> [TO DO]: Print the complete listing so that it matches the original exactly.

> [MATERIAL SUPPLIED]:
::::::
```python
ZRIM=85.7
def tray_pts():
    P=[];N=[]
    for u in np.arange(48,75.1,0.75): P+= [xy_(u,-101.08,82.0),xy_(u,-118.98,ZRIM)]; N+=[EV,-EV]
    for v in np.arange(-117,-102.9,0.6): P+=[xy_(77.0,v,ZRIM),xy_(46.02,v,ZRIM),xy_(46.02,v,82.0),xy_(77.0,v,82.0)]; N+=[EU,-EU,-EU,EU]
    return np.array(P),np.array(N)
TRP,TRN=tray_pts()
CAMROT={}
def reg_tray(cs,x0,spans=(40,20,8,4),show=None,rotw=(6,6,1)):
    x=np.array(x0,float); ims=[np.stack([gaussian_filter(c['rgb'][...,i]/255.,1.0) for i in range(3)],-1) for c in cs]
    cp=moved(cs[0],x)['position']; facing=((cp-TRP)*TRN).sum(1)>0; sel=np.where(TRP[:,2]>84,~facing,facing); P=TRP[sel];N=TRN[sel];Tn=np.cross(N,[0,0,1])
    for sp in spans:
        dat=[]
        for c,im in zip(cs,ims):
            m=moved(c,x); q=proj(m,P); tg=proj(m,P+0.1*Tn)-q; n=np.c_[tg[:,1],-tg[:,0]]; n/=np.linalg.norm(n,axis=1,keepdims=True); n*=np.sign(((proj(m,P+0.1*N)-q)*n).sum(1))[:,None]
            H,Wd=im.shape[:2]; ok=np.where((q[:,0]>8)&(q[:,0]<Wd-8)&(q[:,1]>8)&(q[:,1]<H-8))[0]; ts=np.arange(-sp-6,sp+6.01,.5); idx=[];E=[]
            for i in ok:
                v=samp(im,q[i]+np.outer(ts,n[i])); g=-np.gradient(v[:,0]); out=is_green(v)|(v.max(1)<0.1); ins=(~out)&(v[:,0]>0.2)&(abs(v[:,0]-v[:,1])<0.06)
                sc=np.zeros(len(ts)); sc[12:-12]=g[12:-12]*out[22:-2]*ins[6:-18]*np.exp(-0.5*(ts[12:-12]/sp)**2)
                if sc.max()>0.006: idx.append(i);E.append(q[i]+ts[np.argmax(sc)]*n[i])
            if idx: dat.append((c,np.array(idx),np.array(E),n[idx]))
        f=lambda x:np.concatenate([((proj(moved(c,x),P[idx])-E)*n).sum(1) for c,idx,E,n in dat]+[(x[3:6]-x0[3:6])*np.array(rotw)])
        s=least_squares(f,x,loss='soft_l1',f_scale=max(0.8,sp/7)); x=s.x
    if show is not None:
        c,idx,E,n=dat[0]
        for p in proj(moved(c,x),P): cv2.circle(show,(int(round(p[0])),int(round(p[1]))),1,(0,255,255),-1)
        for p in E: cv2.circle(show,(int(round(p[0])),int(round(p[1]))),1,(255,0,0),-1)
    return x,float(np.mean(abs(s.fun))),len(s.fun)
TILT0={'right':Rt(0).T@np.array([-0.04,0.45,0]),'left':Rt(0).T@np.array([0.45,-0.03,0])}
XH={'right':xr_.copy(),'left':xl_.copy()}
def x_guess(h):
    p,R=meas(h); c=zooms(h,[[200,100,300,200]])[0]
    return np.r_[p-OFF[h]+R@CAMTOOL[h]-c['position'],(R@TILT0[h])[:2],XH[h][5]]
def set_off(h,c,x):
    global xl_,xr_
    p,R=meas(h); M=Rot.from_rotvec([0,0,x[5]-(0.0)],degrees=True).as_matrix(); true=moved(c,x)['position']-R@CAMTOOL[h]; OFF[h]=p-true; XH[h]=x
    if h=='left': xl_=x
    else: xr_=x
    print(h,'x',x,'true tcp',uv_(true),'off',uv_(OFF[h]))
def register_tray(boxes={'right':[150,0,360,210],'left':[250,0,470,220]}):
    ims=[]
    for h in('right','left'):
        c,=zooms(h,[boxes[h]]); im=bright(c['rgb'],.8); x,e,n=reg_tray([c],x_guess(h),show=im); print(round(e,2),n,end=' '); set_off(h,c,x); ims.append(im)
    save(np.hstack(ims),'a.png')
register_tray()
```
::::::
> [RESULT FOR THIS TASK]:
```python
ZRIM=85.7
def tray_pts():
    P=[];N=[]
    for u in np.arange(48,75.1,0.75): P+= [xy_(u,-101.08,82.0),xy_(u,-118.98,ZRIM)]; N+=[EV,-EV]
    for v in np.arange(-117,-102.9,0.6): P+=[xy_(77.0,v,ZRIM),xy_(46.02,v,ZRIM),xy_(46.02,v,82.0),xy_(77.0,v,82.0)]; N+=[EU,-EU,-EU,EU]
    return np.array(P),np.array(N)
TRP,TRN=tray_pts()
CAMROT={}
def reg_tray(cs,x0,spans=(40,20,8,4),show=None,rotw=(6,6,1)):
    x=np.array(x0,float); ims=[np.stack([gaussian_filter(c['rgb'][...,i]/255.,1.0) for i in range(3)],-1) for c in cs]
    cp=moved(cs[0],x)['position']; facing=((cp-TRP)*TRN).sum(1)>0; sel=np.where(TRP[:,2]>84,~facing,facing); P=TRP[sel];N=TRN[sel];Tn=np.cross(N,[0,0,1])
    for sp in spans:
        dat=[]
        for c,im in zip(cs,ims):
            m=moved(c,x); q=proj(m,P); tg=proj(m,P+0.1*Tn)-q; n=np.c_[tg[:,1],-tg[:,0]]; n/=np.linalg.norm(n,axis=1,keepdims=True); n*=np.sign(((proj(m,P+0.1*N)-q)*n).sum(1))[:,None]
            H,Wd=im.shape[:2]; ok=np.where((q[:,0]>8)&(q[:,0]<Wd-8)&(q[:,1]>8)&(q[:,1]<H-8))[0]; ts=np.arange(-sp-6,sp+6.01,.5); idx=[];E=[]
            for i in ok:
                v=samp(im,q[i]+np.outer(ts,n[i])); g=-np.gradient(v[:,0]); out=is_green(v)|(v.max(1)<0.1); ins=(~out)&(v[:,0]>0.2)&(abs(v[:,0]-v[:,1])<0.06)
                sc=np.zeros(len(ts)); sc[12:-12]=g[12:-12]*out[22:-2]*ins[6:-18]*np.exp(-0.5*(ts[12:-12]/sp)**2)
                if sc.max()>0.006: idx.append(i);E.append(q[i]+ts[np.argmax(sc)]*n[i])
            if idx: dat.append((c,np.array(idx),np.array(E),n[idx]))
        f=lambda x:np.concatenate([((proj(moved(c,x),P[idx])-E)*n).sum(1) for c,idx,E,n in dat]+[(x[3:6]-x0[3:6])*np.array(rotw)])
        s=least_squares(f,x,loss='soft_l1',f_scale=max(0.8,sp/7)); x=s.x
    if show is not None:
        c,idx,E,n=dat[0]
        for p in proj(moved(c,x),P): cv2.circle(show,(int(round(p[0])),int(round(p[1]))),1,(0,255,255),-1)
        for p in E: cv2.circle(show,(int(round(p[0])),int(round(p[1]))),1,(255,0,0),-1)
    return x,float(np.mean(abs(s.fun))),len(s.fun)
TILT0={'right':Rt(0).T@np.array([-0.04,0.45,0]),'left':Rt(0).T@np.array([0.45,-0.03,0])}
XH={'right':xr_.copy(),'left':xl_.copy()}
def x_guess(h):
    p,R=meas(h); c=zooms(h,[[200,100,300,200]])[0]
    return np.r_[p-OFF[h]+R@CAMTOOL[h]-c['position'],(R@TILT0[h])[:2],XH[h][5]]
def set_off(h,c,x):
    global xl_,xr_
    p,R=meas(h); M=Rot.from_rotvec([0,0,x[5]-(0.0)],degrees=True).as_matrix(); true=moved(c,x)['position']-R@CAMTOOL[h]; OFF[h]=p-true; XH[h]=x
    if h=='left': xl_=x
    else: xr_=x
    print(h,'x',x,'true tcp',uv_(true),'off',uv_(OFF[h]))
def register_tray(boxes={'right':[150,0,360,210],'left':[250,0,470,220]}):
    ims=[]
    for h in('right','left'):
        c,=zooms(h,[boxes[h]]); im=bright(c['rgb'],.8); x,e,n=reg_tray([c],x_guess(h),show=im); print(round(e,2),n,end=' '); set_off(h,c,x); ims.append(im)
    save(np.hstack(ims),'a.png')
register_tray()
```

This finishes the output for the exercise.